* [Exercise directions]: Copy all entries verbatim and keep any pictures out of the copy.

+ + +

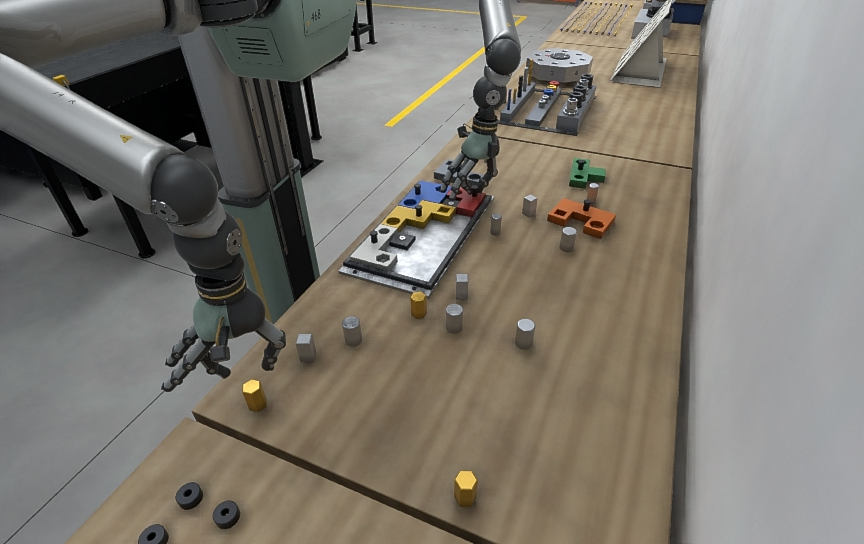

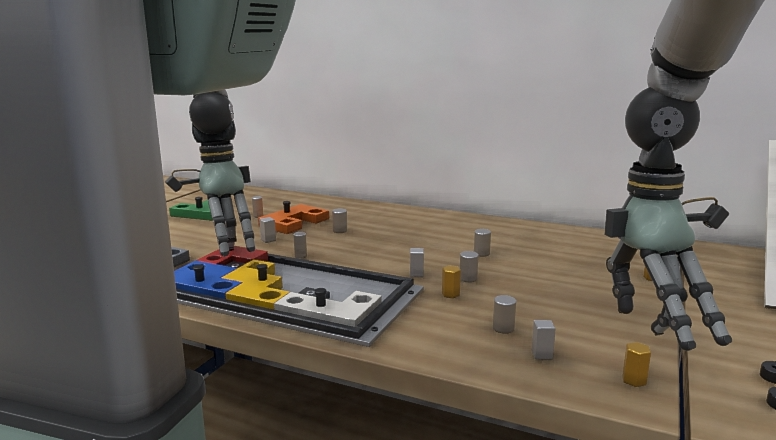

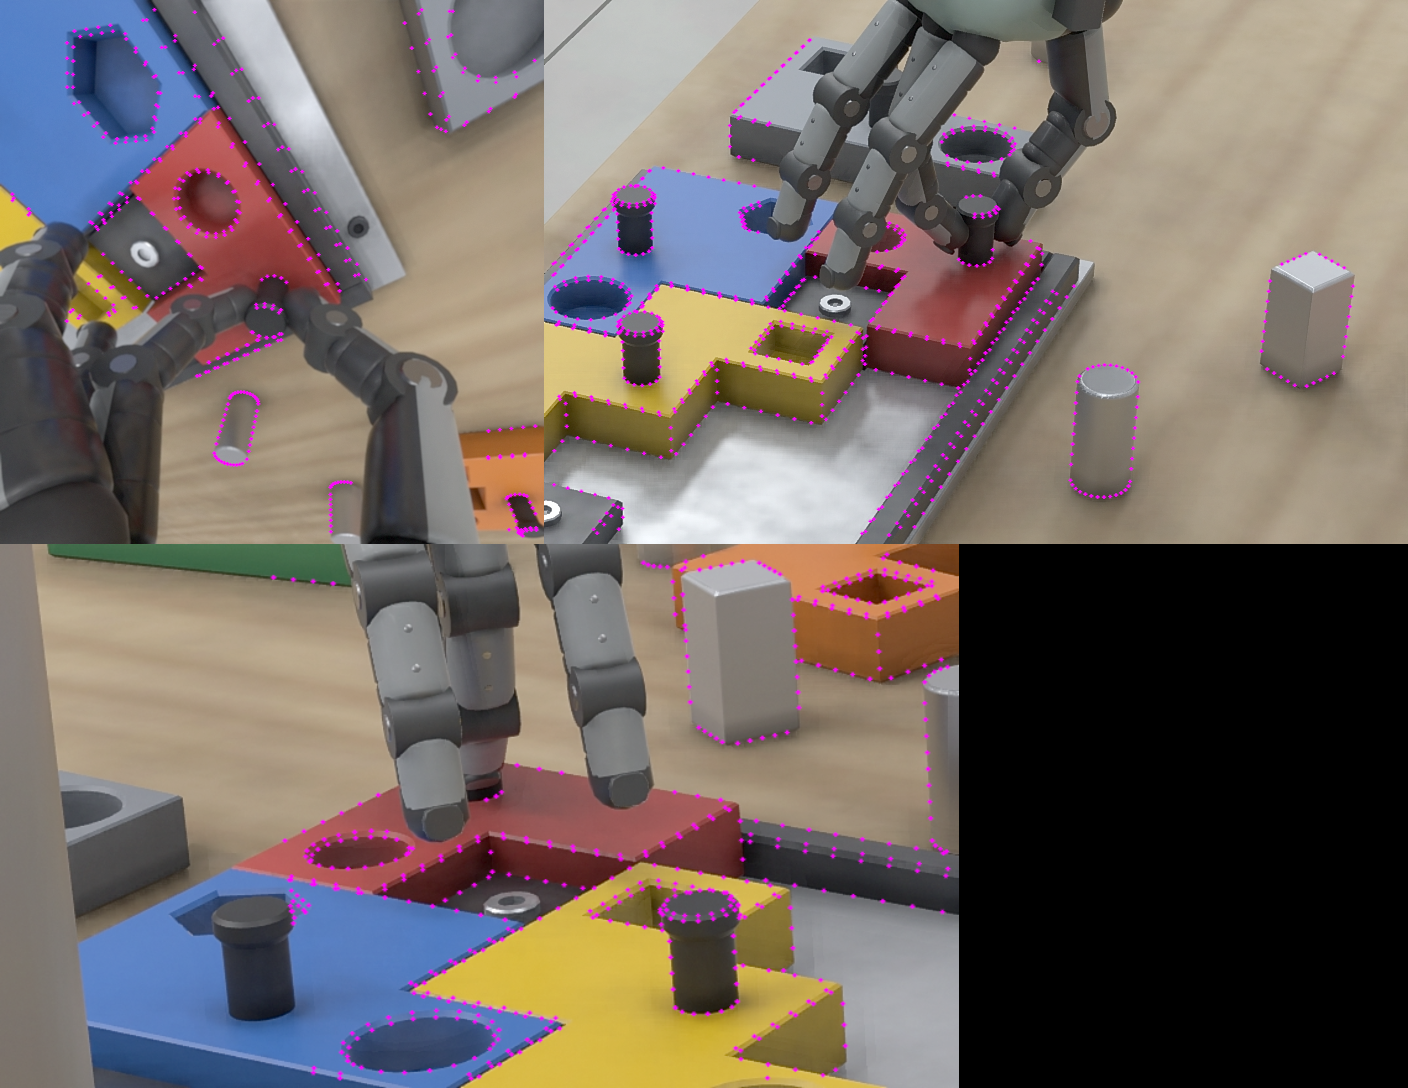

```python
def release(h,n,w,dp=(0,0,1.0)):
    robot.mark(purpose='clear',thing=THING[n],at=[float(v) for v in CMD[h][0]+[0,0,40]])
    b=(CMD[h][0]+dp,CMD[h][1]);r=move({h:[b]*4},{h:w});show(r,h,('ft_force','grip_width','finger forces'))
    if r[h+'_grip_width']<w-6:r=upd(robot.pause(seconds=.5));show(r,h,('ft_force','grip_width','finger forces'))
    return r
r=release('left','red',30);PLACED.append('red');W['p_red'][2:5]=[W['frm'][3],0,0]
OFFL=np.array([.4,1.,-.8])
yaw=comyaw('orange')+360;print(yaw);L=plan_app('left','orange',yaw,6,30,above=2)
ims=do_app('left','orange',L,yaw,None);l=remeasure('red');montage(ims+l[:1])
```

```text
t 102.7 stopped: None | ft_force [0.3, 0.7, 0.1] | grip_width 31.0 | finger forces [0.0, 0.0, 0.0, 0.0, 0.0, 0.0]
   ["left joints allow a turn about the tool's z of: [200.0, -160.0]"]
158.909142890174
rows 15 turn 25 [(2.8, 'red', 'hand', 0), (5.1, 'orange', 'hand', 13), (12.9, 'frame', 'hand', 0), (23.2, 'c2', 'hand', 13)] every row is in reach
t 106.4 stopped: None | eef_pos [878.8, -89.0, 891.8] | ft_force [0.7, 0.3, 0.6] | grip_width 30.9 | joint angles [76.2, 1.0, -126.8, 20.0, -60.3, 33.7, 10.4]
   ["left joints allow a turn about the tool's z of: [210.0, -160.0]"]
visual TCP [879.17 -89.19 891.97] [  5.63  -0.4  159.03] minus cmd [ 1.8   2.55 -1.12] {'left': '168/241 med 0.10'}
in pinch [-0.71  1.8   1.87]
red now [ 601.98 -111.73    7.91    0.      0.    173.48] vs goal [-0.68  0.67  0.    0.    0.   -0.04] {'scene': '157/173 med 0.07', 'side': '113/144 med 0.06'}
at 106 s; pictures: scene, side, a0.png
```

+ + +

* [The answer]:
```python
def release(h,n,w,dp=(0,0,1.0)):
    robot.mark(purpose='clear',thing=THING[n],at=[float(v) for v in CMD[h][0]+[0,0,40]])
    b=(CMD[h][0]+dp,CMD[h][1]);r=move({h:[b]*4},{h:w});show(r,h,('ft_force','grip_width','finger forces'))
    if r[h+'_grip_width']<w-6:r=upd(robot.pause(seconds=.5));show(r,h,('ft_force','grip_width','finger forces'))
    return r
r=release('left','red',30);PLACED.append('red');W['p_red'][2:5]=[W['frm'][3],0,0]
OFFL=np.array([.4,1.,-.8])
yaw=comyaw('orange')+360;print(yaw);L=plan_app('left','orange',yaw,6,30,above=2)
ims=do_app('left','orange',L,yaw,None);l=remeasure('red');montage(ims+l[:1])
```

```text
t 102.7 stopped: None | ft_force [0.3, 0.7, 0.1] | grip_width 31.0 | finger forces [0.0, 0.0, 0.0, 0.0, 0.0, 0.0]
   ["left joints allow a turn about the tool's z of: [200.0, -160.0]"]
158.909142890174
rows 15 turn 25 [(2.8, 'red', 'hand', 0), (5.1, 'orange', 'hand', 13), (12.9, 'frame', 'hand', 0), (23.2, 'c2', 'hand', 13)] every row is in reach
t 106.4 stopped: None | eef_pos [878.8, -89.0, 891.8] | ft_force [0.7, 0.3, 0.6] | grip_width 30.9 | joint angles [76.2, 1.0, -126.8, 20.0, -60.3, 33.7, 10.4]
   ["left joints allow a turn about the tool's z of: [210.0, -160.0]"]
visual TCP [879.17 -89.19 891.97] [  5.63  -0.4  159.03] minus cmd [ 1.8   2.55 -1.12] {'left': '168/241 med 0.10'}
in pinch [-0.71  1.8   1.87]
red now [ 601.98 -111.73    7.91    0.      0.    173.48] vs goal [-0.68  0.67  0.    0.    0.   -0.04] {'scene': '157/173 med 0.07', 'side': '113/144 med 0.06'}
at 106 s; pictures: scene, side, a0.png
```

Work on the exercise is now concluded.